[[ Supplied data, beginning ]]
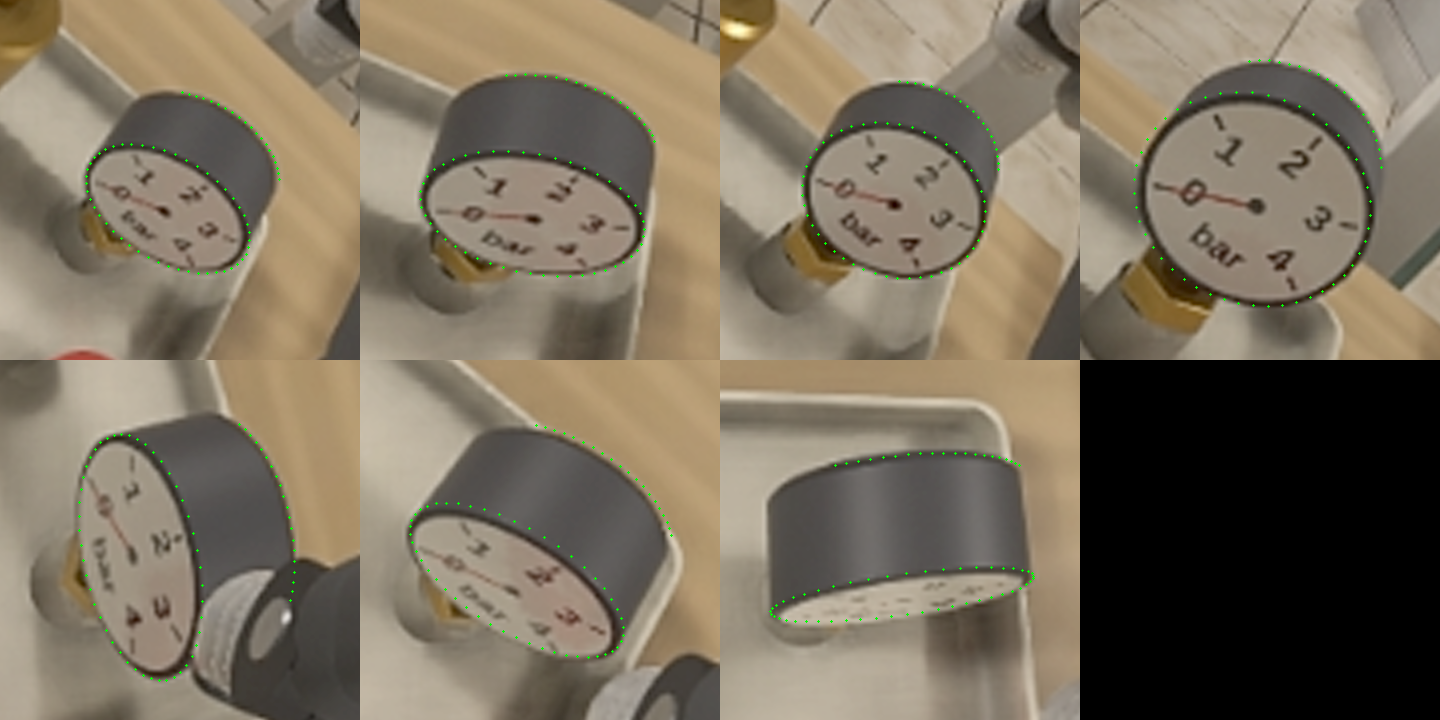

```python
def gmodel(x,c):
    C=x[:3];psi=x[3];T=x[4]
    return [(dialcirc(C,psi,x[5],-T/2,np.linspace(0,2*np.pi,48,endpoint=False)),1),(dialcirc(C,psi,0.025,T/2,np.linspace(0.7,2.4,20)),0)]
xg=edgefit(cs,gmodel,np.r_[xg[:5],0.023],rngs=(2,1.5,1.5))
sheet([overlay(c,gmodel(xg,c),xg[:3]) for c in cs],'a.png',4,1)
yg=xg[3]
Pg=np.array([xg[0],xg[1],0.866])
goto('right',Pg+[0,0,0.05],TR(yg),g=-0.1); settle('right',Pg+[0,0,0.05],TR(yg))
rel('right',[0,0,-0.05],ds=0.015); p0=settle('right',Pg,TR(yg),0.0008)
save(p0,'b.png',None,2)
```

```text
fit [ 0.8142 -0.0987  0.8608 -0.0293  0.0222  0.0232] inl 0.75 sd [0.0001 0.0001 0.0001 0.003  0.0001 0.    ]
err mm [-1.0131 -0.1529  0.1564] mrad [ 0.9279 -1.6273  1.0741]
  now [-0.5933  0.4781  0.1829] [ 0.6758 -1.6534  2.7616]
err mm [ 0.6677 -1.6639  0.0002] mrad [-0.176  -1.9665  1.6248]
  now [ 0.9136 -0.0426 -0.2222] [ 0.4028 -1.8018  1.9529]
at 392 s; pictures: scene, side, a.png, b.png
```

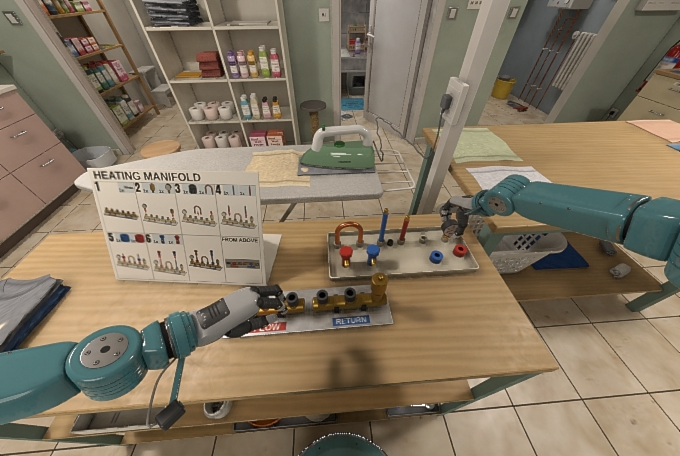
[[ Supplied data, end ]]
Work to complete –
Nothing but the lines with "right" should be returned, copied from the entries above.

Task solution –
goto('right',Pg+[0,0,0.05],TR(yg),g=-0.1); settle('right',Pg+[0,0,0.05],TR(yg))
rel('right',[0,0,-0.05],ds=0.015); p0=settle('right',Pg,TR(yg),0.0008)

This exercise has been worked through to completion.